Seat prices on an upswing have been a source of income for some. In the late 1970s, retired traders started leasing their seats out. Then outside investors, including the late race-car driver Dale Earnhardt and private-equity investor Steven Rattner, began buying seats to lease.
After peaking at $2.65 million in 1999 during a bull market for stocks, the price of a seat plunged to less than $1 million early this year amid fears that the exchange would lose ground to electronic competitors like Archipelago. News of a deal with that firm raised seat prices again, and nearly three dozen seats have traded since the deal was announced on April 20, a frantic day when interested parties initially were unable to a get a quote on seats.

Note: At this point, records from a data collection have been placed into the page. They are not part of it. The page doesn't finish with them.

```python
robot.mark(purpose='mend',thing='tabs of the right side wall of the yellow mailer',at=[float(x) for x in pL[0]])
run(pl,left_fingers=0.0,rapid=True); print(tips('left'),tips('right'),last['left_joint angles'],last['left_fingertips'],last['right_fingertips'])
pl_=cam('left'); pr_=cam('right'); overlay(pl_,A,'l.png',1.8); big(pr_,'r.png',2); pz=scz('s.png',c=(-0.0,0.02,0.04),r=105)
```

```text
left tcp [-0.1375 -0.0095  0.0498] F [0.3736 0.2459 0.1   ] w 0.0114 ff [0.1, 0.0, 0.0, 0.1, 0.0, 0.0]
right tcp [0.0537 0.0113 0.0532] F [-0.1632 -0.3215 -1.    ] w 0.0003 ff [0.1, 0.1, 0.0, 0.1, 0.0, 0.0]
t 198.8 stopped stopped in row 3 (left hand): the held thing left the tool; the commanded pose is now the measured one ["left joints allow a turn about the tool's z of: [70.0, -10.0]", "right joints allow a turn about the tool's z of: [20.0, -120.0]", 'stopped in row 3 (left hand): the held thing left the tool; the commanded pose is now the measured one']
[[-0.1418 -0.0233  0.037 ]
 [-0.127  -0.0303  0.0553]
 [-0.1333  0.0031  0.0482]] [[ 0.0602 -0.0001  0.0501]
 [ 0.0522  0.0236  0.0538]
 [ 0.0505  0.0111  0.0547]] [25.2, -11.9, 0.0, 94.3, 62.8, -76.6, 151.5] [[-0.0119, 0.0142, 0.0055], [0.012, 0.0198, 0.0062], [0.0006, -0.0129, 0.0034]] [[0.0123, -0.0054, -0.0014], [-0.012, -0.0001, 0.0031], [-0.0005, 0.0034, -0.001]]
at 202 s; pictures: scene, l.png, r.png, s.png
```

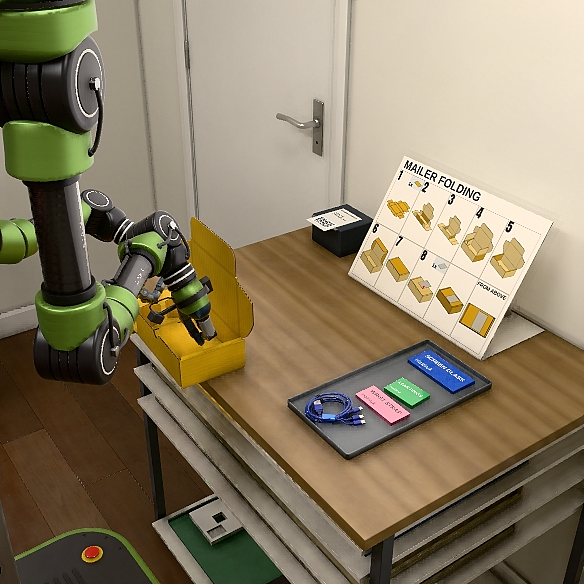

But the heated market for seats also has become a testy one. Allison Wey, the wife of floor trader Richard Wey, sued the exchange this month, contending Chief Executive John A. Thain had promised Mr. Wey in February that the exchange had no plans to go public. That statement led the Weys to sell their seat in March for $1.54 million, leaving nearly $1 million on the table when the announcement of the Archipelago deal sent seat prices soaring, the suit alleged. The NYSE says the case is without merit.
All of this is a long way from where the exchange began in 1792, when a group of men bartered under a buttonwood tree on Wall Street. They moved indoors a few years later, and traders were assigned chairs from which they stood to buy or sell when an auctioneer called off a stock they wanted. The chairs were removed in 1871 after the NYSE merged with a rival, but the name "seat" stuck.

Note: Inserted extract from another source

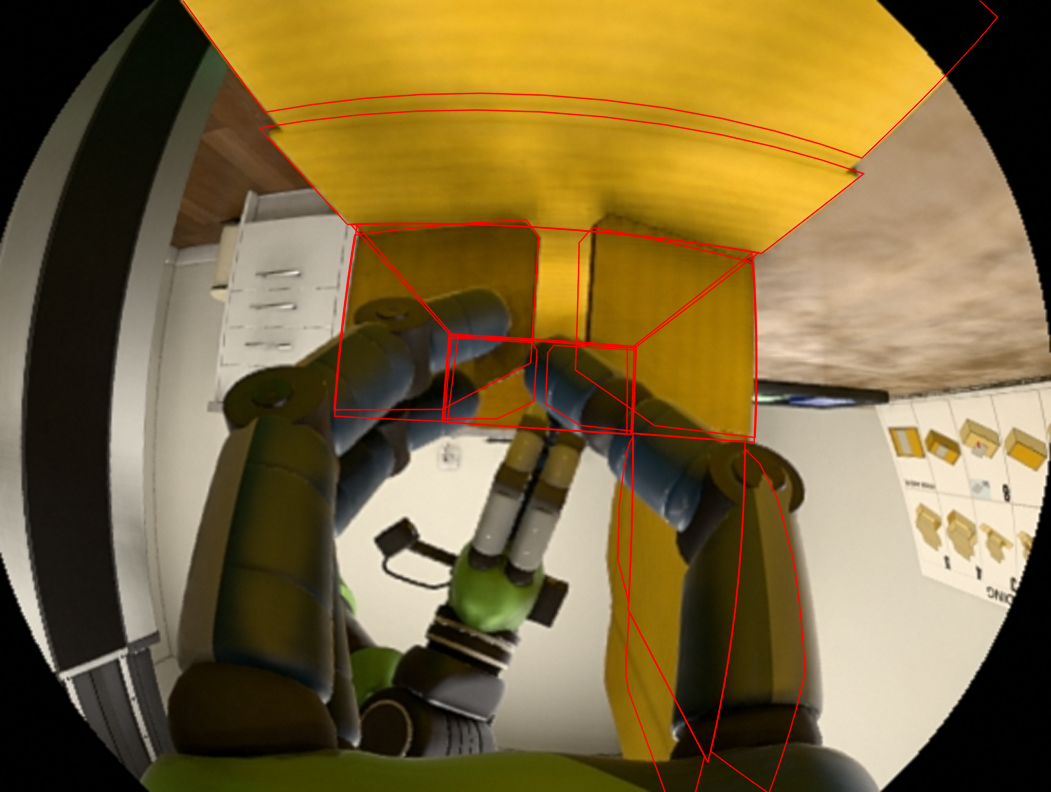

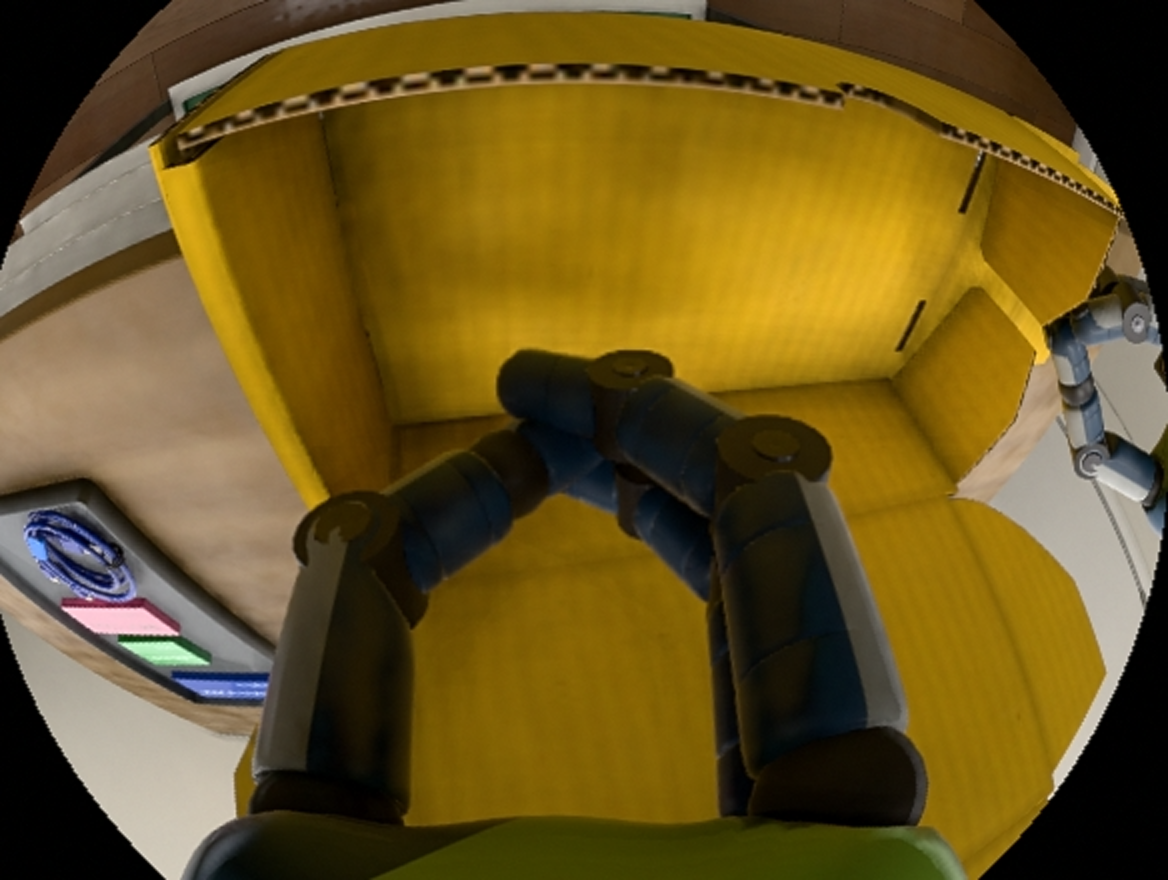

Clubby rules were in place from early on. For many years, members voted on applicants, at one point by placing black or white marbles in a box. An admissions committee of senior members took over but was later replaced by NYSE staff. The U.S. Supreme Court opened the process somewhat in 1963, ruling that the NYSE couldn't deny access to market participants without fair procedures like a hearing. But the Big Board's first female member, Muriel "Mickey" Siebert, recalls asking about a dozen members to sponsor her in 1967 before finding two willing to back her.
Meanwhile, Mr. Caldwell and his cohorts -- clients, partnerships and a mutual fund, as well as a son, who together own more seats than most Wall Street banks -- are still in the market. "The best value on the NYSE is the NYSE," says Brendan Caldwell, the son of the money manager.